INBOX: Wout Vercammen – A well-considered idea of an exhibition in 3 parts. Aflevering 2: Belgische werken en woordschilderijen
This winter M HKA highlights the work of Wout Vercammen with A well-considered idea of an exhibition in 3 parts, which will be presented as a three-part exhibition.
Wout Vecammen’s (1938) time was marked by a never-ending sequence of revolutions in the art field. The young artist was shaped by what he found in his father’s bookshop, specializing in art and politics. During his schooling as a typographer John Trouillard (one of his teachers) introduced him to the rising trends in contemporary art.
From the 1950s onward, Vercammen exhibited in galleries in Antwerp, but also in Germany, Switzerland and Italy.

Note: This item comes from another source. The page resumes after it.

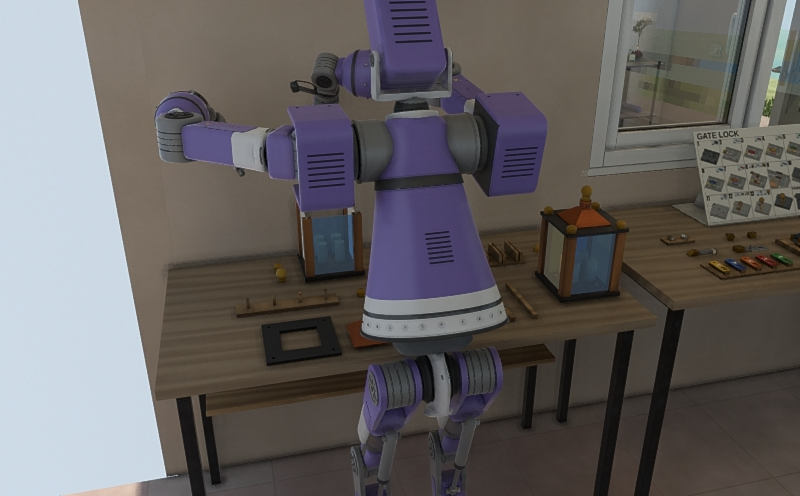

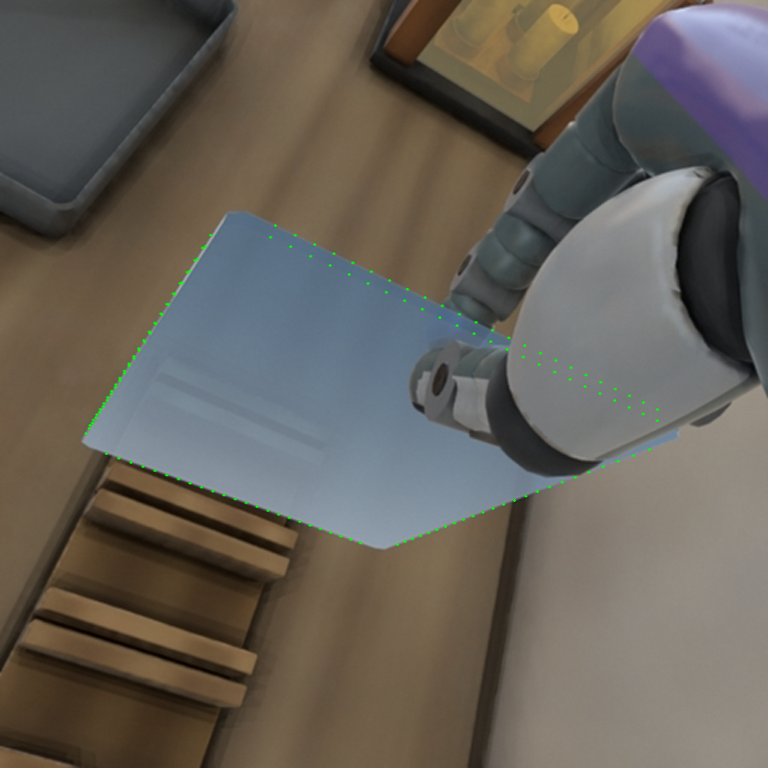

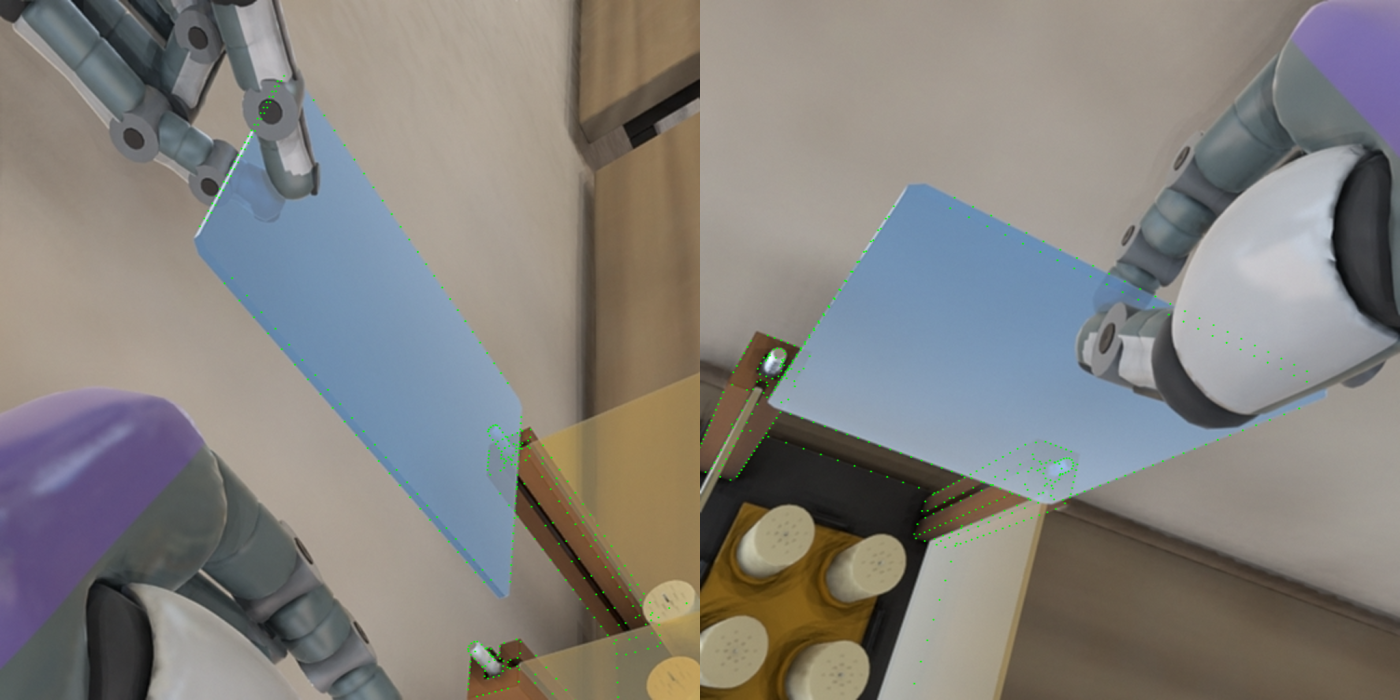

During the 1960s Vercammen’s focus shifted to happenings, together with Panamarenko, Hugo Heyrman, Bernd Lohaus and Jacques Charlier. At the end of the 1960s Vercammen’s imagery found its own unmistakable final form: givens such as his Belgian identity, a ‘coincidence’ which Vercammen elevated to readymade or his choice to use the square meter as a standard of measurement, which can be interpreted along the same line.
At the end of the 1970s Wout Vercammen’s uncompromising approach was quite different from what was taking place in the Antwerp art scene. He was an outsider and became an artist’s artist. More so through his attitude and behaviour than through his work- which wasn’t very well known- he became a reference for new generations of artists, a living legend who rarely exhibited. With A well-considered idea of an exhibition in 3 parts M HKA pays tribute to a flamboyant artist, a loose cannon and a craftsman.

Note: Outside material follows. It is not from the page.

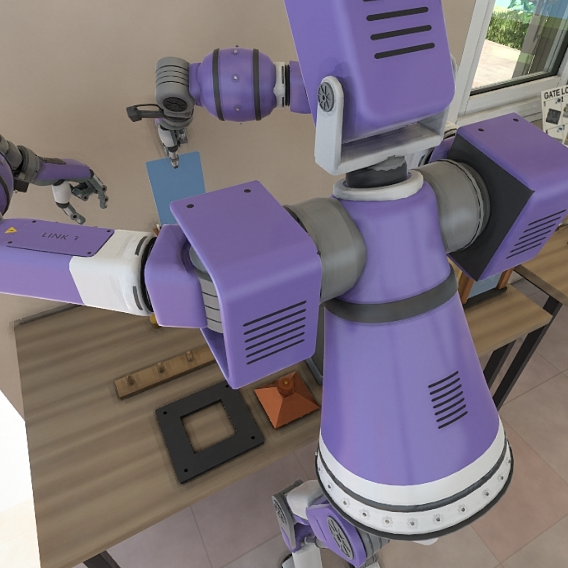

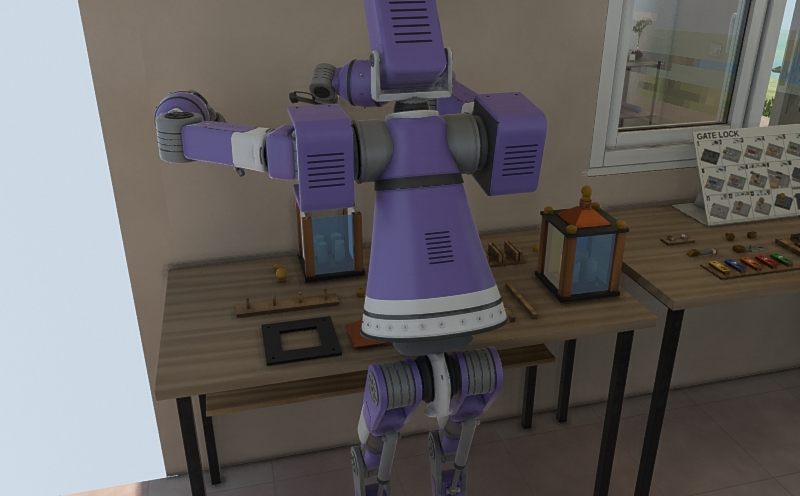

Click here to explore Episode 1.
Items
"Wout Vercammen calls himself a modernist artist, one who has assimilated a great many influences. He applies (in some works) variations onto the basic template of the Belgian national flag and its three colors. Fresh color-ripples span like rainbows above grubby surfaces or above planes that are simply 'clean'. The irregular geometric patterns and the colored bands betray the influence of Frank Stella. Vercammen practices letter-painting and one notices the impact of texts in large letters and playful finds, for example 'Marcel meets Duchamp'."
(Galerij Spectrum, Leopoldstraat 10 to 27 February)
(source: Gazet van Antwerpen 9/2/78)
Lundi, Mardi, Mercredi, Jeudi, Vendredi, 1970
"In the background of many compositions, one notices how using fresh, weighty colors, Wout Vercammen in fact pokes ridicule at the painterly enthusiasm of recent years: 'Hefty Malerei', graffiti, patterning painting and so on. Elsewhere we see handprints that remind one of X-rays, or words on a red pink wall with gauze in front. Wout Vercammen writes words or sentences across the composition. For that matter, he once studied typography. Letters, words and laconic statements are frequent elements in his work."
(source: Beeldschrift [Picture writing], in: Gazet van Antwerpen 7/6/1985)
SOS switch off something, 1973
"In the yellow-red-black colored image of a television 'on the blink', the letters SOS are recognizable, with - written underneath - the words 'Switch off something'. The three colors stand not only for Belgium, but for the phenomenon of the 'modern state' to which Vercammen remains oblivious as well. The labyrinth which elsewhere is conceived in these three colors again testifies to this."
(source: 'Pop-artiest Wout Vercammen blijft maatschappijkritisch' [Pop-artist Wout Vercammen pursues social critique], in: Nieuwsblad 5/12/1991, EJ)
"On hearing the name Wout Vercammen, one immediately thinks of humorous and anarchic situations, but also of a Belgium whose name, tricolor and form comprise recurrent elements in this artist's oeuvre. The least that can be said, is that the man 'has a thing' for this land. He holds up an ironical and grinningly critical mirror to it, while at the same time putting it on a pedestal and elevating it to art."